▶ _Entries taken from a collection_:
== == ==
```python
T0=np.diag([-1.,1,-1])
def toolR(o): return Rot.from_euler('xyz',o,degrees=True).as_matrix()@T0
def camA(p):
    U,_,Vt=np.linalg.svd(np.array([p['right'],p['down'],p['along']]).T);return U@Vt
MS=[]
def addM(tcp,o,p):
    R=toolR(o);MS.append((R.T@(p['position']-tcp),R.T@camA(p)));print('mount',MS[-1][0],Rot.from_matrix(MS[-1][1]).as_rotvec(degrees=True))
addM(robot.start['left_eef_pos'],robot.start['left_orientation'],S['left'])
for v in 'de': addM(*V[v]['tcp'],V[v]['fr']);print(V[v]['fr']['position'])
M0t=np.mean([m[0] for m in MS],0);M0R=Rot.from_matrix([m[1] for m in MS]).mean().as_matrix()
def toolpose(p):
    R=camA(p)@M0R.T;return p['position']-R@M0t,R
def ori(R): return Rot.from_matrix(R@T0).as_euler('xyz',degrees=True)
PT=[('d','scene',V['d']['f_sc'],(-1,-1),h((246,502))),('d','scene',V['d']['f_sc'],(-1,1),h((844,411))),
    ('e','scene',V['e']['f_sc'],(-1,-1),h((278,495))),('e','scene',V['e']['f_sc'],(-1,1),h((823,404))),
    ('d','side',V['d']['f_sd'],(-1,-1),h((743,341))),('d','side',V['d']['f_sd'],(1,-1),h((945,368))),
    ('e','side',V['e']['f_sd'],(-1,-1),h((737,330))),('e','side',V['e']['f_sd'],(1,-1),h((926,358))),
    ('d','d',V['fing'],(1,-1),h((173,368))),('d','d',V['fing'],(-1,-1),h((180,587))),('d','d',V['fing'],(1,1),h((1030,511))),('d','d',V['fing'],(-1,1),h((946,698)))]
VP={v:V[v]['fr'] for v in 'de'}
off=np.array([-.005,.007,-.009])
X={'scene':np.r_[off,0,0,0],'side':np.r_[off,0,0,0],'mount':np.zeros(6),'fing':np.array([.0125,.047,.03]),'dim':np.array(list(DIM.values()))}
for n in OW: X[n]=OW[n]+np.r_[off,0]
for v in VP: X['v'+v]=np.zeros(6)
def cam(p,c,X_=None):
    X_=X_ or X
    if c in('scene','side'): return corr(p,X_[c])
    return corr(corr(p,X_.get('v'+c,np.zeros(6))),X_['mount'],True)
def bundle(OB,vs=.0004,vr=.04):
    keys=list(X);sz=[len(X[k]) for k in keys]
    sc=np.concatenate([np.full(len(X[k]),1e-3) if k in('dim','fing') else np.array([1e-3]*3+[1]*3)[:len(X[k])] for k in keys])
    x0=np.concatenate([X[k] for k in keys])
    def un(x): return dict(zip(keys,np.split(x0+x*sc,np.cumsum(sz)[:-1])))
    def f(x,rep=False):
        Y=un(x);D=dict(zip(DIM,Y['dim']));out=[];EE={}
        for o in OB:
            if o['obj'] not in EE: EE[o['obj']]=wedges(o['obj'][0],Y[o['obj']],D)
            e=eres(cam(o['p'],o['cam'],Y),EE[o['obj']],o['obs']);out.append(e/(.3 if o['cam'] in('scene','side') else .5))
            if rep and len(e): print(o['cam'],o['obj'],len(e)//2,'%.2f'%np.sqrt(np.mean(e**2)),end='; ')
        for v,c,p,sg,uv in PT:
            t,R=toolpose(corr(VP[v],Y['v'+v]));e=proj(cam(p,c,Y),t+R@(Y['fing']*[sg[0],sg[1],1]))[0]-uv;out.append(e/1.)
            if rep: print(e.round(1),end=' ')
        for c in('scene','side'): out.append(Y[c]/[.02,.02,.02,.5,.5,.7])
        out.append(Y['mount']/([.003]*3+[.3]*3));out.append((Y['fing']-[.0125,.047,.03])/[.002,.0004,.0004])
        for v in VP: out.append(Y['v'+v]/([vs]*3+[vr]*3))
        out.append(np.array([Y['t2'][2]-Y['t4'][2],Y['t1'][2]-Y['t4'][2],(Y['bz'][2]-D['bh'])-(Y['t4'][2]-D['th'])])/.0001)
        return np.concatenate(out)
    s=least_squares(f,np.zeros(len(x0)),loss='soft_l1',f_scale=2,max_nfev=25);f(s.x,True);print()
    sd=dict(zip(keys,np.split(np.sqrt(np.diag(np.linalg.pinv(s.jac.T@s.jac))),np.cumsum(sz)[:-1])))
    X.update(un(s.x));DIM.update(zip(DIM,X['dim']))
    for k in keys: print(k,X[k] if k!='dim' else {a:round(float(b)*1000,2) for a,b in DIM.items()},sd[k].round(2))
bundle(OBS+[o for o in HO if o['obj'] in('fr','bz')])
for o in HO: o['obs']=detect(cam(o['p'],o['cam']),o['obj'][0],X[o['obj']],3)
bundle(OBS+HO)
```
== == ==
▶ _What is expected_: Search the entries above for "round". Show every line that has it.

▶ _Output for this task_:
            if rep: print(e.round(1),end=' ')
    for k in keys: print(k,X[k] if k!='dim' else {a:round(float(b)*1000,2) for a,b in DIM.items()},sd[k].round(2))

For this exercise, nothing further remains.